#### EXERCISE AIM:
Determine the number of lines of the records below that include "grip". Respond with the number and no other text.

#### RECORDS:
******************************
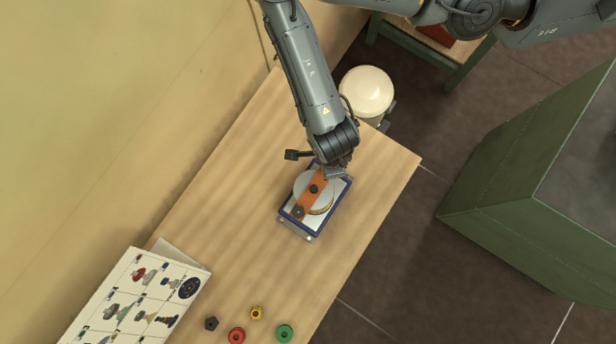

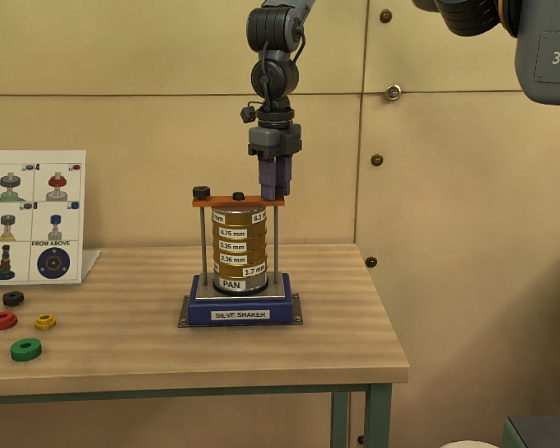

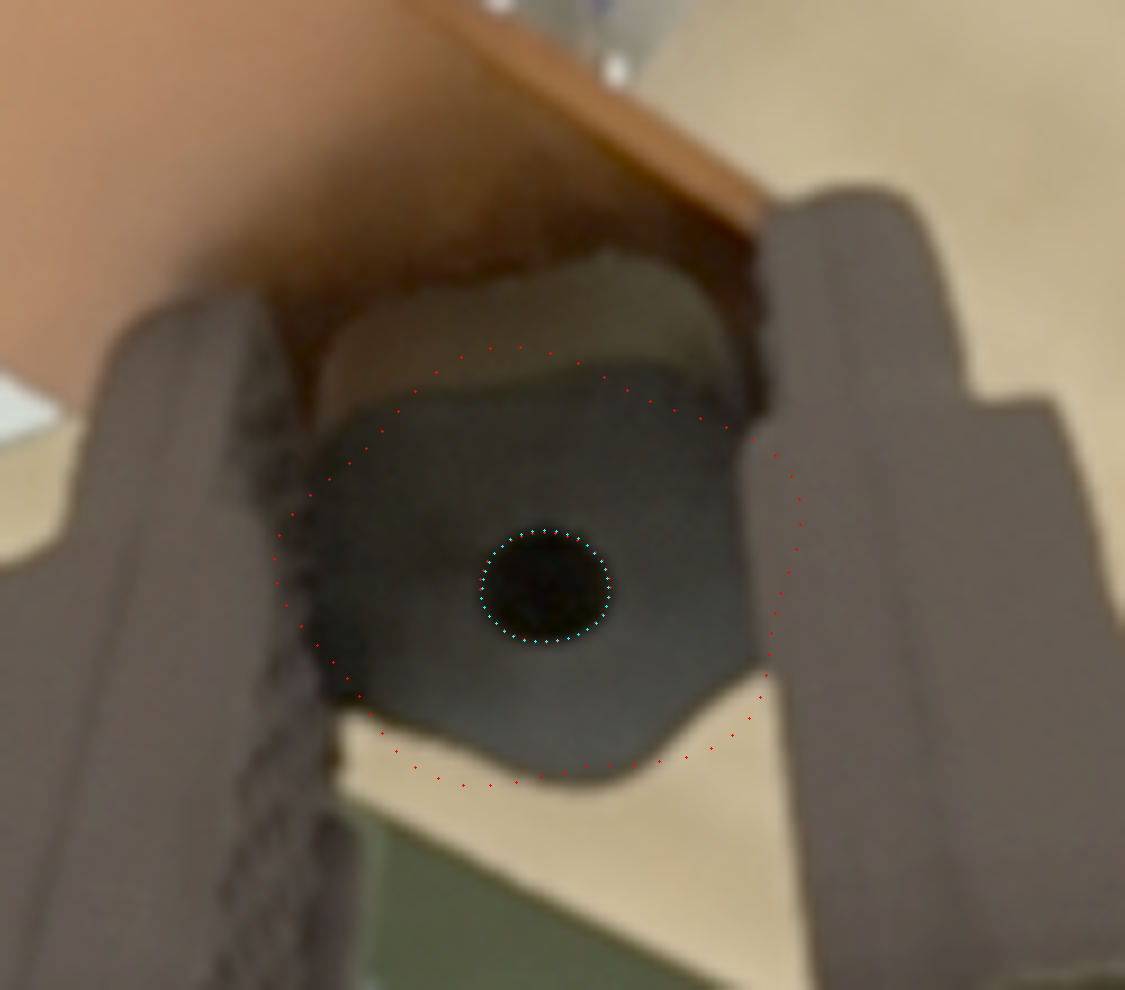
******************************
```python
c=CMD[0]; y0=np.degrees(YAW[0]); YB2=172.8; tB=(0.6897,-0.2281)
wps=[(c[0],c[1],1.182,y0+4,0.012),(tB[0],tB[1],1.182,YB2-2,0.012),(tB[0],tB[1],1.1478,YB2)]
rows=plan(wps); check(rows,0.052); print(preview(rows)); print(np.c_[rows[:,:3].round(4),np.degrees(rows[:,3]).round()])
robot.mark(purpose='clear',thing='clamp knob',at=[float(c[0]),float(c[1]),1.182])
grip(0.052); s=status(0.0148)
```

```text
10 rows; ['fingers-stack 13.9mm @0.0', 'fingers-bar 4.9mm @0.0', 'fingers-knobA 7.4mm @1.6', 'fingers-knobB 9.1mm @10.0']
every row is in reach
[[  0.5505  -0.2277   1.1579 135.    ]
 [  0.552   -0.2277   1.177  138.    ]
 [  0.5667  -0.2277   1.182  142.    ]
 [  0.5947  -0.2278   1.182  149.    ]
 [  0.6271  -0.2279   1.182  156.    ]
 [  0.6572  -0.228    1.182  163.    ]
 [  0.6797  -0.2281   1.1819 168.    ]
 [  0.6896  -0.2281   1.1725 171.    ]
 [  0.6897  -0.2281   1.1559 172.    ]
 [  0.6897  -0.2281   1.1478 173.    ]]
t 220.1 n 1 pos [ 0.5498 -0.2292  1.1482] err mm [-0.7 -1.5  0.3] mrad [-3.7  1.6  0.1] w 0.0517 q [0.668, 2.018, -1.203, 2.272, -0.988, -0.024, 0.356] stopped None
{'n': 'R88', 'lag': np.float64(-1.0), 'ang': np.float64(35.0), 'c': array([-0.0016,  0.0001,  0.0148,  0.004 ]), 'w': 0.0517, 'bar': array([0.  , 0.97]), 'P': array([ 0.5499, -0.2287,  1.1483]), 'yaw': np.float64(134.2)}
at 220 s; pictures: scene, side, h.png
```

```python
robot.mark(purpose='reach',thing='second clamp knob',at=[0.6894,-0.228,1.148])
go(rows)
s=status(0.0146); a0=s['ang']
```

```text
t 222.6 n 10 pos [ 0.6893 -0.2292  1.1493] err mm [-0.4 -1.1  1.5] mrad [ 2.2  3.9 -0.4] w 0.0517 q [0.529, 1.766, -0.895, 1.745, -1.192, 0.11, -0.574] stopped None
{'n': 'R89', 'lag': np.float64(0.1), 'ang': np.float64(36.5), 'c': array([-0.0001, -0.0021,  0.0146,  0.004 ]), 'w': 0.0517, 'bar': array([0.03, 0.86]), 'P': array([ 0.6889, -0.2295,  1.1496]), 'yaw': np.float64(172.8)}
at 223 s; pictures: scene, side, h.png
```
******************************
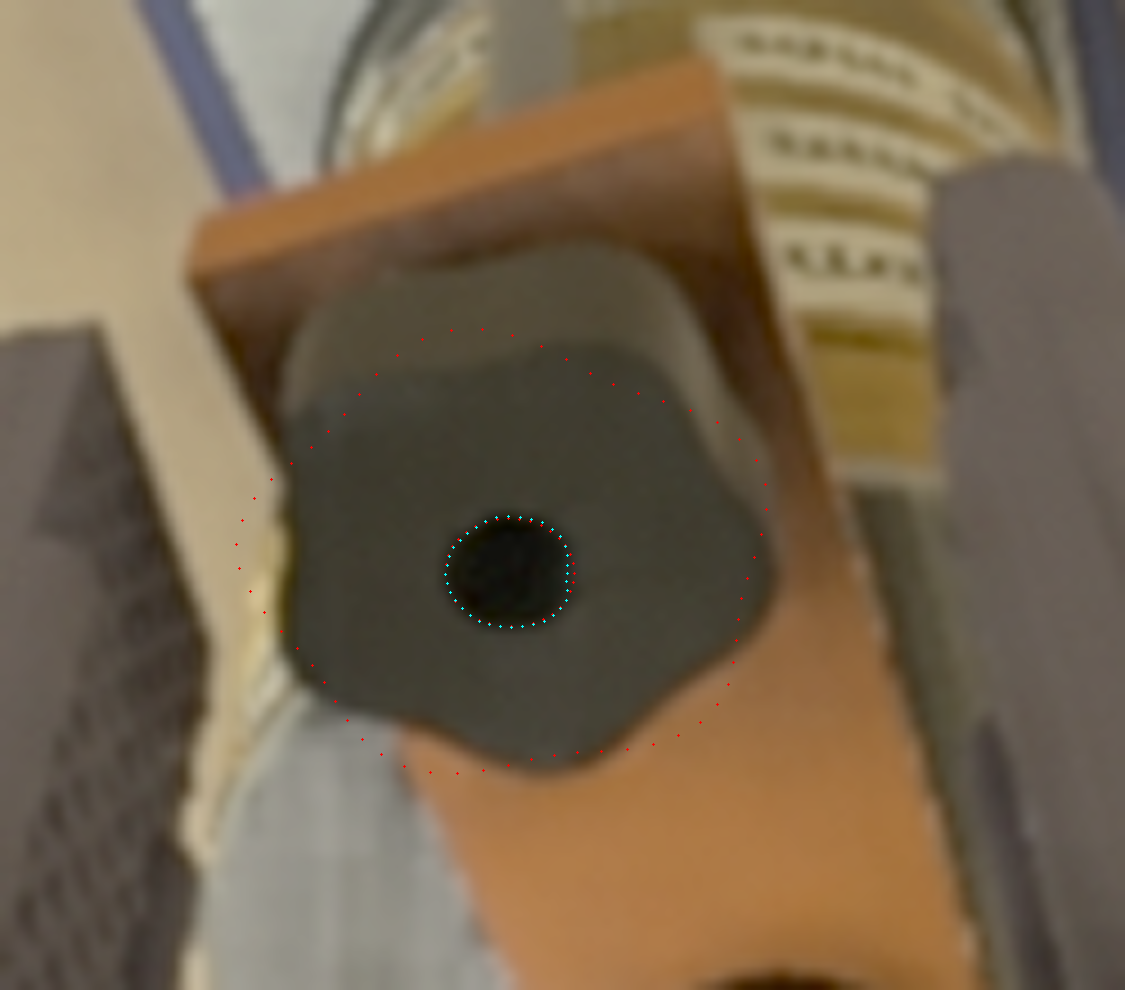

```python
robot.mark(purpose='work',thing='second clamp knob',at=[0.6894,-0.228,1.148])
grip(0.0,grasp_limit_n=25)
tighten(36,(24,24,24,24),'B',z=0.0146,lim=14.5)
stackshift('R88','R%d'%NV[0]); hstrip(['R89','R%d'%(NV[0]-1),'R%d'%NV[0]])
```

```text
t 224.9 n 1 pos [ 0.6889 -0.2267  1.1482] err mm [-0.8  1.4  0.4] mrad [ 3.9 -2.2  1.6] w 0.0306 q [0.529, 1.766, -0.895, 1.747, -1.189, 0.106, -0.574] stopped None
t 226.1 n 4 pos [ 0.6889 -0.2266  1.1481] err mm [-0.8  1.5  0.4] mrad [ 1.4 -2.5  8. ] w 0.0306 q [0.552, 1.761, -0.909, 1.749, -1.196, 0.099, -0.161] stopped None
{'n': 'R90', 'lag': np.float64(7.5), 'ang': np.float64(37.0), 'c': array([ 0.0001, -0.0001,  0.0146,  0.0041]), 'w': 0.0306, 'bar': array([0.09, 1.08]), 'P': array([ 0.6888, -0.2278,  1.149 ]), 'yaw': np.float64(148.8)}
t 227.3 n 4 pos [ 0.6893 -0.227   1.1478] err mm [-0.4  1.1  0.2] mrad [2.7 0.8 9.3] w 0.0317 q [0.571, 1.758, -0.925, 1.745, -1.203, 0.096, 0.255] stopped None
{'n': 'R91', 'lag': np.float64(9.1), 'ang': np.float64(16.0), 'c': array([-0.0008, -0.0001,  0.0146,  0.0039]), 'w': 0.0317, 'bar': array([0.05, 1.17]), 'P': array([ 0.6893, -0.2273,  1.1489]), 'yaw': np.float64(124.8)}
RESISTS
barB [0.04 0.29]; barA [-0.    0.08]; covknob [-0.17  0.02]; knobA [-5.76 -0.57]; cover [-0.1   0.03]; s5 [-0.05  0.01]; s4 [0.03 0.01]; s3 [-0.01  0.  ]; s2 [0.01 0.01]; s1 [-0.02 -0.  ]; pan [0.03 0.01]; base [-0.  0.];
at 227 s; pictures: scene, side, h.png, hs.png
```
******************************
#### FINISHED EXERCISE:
2